Materials for decarbonization. Concrete is the second most used material on the earth, after water. Cement, the glue for concrete, is responsible for 8% of global CO2 emission and 5% of energy use. How to decarbonize carbon-intensive cement, convert CO2 to carbon-negative cement, and co-benefit other industries?

Replacing cement with energy industry's byproducts can significantly decarbonize different sectors. These low- or carbon-negative materials exhibit higher performance than ordinary cement.

Past research focuses on understanding the chemistry and multi-scale structure of the materials, as well as the intrinsic mechanical properties of the phases in the systems. Potential solutions to further reduce the environmental impacts of the systems are being explored (non-discolosed). 

At LLNL, Jiaqi uses isotopes and highly pure cement minerals.

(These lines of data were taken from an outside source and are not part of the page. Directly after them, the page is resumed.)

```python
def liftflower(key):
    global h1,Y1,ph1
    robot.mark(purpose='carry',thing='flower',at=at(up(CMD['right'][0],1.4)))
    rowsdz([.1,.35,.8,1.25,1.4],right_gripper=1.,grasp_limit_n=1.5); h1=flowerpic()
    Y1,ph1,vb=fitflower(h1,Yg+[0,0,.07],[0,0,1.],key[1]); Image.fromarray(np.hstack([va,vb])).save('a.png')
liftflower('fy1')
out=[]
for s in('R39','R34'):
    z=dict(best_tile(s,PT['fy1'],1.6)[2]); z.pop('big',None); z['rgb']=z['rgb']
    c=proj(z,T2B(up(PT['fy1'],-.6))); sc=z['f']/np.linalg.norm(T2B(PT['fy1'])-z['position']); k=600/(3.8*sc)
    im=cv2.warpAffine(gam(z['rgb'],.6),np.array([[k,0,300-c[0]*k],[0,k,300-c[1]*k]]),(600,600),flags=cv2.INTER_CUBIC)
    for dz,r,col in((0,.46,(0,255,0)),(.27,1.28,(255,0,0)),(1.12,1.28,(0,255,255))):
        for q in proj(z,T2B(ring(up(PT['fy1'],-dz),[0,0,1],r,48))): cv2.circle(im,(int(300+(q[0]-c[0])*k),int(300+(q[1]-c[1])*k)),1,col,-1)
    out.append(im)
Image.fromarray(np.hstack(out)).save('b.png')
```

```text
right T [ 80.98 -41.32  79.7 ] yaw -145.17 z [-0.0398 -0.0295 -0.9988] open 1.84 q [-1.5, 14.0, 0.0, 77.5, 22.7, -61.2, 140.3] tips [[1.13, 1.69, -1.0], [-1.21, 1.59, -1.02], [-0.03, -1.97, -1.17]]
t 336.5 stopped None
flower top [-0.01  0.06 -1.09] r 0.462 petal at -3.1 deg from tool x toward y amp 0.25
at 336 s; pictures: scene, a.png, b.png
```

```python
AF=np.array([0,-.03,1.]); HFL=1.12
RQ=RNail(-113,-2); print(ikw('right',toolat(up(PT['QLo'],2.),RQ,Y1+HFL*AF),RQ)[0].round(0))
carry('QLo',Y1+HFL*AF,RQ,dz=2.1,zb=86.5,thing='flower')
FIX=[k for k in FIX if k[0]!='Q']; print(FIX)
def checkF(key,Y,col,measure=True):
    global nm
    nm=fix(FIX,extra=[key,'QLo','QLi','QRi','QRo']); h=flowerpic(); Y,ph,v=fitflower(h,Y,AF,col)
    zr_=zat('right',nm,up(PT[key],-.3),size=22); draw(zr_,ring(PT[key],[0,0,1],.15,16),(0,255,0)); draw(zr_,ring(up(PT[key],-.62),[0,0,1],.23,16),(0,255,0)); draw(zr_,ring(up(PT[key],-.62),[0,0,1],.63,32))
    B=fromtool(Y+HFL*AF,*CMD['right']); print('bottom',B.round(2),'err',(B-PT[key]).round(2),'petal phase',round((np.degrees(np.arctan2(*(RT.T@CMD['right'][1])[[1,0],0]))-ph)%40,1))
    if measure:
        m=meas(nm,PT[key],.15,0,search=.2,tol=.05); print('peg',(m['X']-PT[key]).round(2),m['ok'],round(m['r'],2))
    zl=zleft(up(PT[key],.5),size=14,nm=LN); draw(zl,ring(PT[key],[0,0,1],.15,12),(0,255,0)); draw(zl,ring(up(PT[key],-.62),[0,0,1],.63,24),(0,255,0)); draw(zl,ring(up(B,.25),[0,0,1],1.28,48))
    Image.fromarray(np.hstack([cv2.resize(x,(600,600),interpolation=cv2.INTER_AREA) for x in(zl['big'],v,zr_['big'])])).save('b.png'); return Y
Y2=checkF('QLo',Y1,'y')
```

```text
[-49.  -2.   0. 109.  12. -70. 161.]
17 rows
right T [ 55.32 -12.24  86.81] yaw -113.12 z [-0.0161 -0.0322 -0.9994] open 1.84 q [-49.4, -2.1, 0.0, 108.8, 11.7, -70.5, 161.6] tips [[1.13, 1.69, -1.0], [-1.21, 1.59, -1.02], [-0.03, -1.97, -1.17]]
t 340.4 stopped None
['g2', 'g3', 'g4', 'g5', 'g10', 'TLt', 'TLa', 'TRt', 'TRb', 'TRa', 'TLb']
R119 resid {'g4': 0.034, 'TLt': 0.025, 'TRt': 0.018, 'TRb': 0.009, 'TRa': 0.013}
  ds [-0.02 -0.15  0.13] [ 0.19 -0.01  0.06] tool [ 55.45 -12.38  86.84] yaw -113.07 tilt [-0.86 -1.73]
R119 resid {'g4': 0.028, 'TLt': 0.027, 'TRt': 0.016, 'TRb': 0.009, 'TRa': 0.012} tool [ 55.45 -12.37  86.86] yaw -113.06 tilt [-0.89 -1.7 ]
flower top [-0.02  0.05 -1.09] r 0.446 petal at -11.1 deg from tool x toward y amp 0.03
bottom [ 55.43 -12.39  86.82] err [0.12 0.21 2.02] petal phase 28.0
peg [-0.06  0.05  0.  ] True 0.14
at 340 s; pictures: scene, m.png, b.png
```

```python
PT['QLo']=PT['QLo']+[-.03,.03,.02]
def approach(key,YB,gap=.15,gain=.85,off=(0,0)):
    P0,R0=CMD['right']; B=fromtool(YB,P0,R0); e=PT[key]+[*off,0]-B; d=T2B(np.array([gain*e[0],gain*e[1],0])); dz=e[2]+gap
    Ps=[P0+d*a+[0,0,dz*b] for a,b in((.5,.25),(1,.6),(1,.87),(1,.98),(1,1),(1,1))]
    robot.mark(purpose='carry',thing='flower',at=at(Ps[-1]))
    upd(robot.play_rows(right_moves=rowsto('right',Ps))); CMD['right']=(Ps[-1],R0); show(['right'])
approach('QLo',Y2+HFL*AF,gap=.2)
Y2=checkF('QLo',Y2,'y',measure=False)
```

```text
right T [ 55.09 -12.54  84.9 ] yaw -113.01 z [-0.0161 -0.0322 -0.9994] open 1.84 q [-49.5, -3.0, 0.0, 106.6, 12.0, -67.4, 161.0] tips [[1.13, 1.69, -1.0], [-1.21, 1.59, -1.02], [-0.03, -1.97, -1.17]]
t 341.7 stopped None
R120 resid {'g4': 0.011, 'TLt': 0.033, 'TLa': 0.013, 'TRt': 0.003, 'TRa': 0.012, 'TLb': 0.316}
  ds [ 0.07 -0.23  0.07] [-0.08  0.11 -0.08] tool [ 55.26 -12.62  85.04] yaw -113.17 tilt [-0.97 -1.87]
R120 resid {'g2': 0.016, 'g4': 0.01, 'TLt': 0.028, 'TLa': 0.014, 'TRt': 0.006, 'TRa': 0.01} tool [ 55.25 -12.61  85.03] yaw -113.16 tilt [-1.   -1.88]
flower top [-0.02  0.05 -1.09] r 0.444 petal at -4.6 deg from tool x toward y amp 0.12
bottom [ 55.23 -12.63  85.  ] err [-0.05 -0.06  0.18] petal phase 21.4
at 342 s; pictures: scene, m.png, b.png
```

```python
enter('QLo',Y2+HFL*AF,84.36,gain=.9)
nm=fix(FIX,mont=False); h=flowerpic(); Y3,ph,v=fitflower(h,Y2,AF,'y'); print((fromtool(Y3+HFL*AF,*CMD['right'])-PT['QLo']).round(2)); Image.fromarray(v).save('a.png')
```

Nanostructure of low-carbon cement

Experimental tools

​To tackle complicated problems and understand the nature of complex low-carbon or carbon-negative materials, state-of-the-art experimental tools are necessary, such as advanced synchrotron-radiation-based characterization techniques (X-ray Absorption ​Near-Edge Structure, Soft X-ray Ptychography, High-Pressure X-Ray Diffraction​, High-Pressure X-ray Raman Scattering Spectroscopy, Micro Computed Tomography). Conventional tools are also useful (e.g., calorimeter, rheometer)

At LLNL, Jiaqi is responsible for ~$1 million value of instruments, including concrete 3D printer, focused beam reflectance measurement, isothermal calorimeter, particle size analyzer, gas chromatography, thermogravimetric analyzer, mass spectrometer, rheometer, CO2 incubator, high-temperature furnace, vacuum oven, potentiostat, booster, large reactors, centrifuge, etc.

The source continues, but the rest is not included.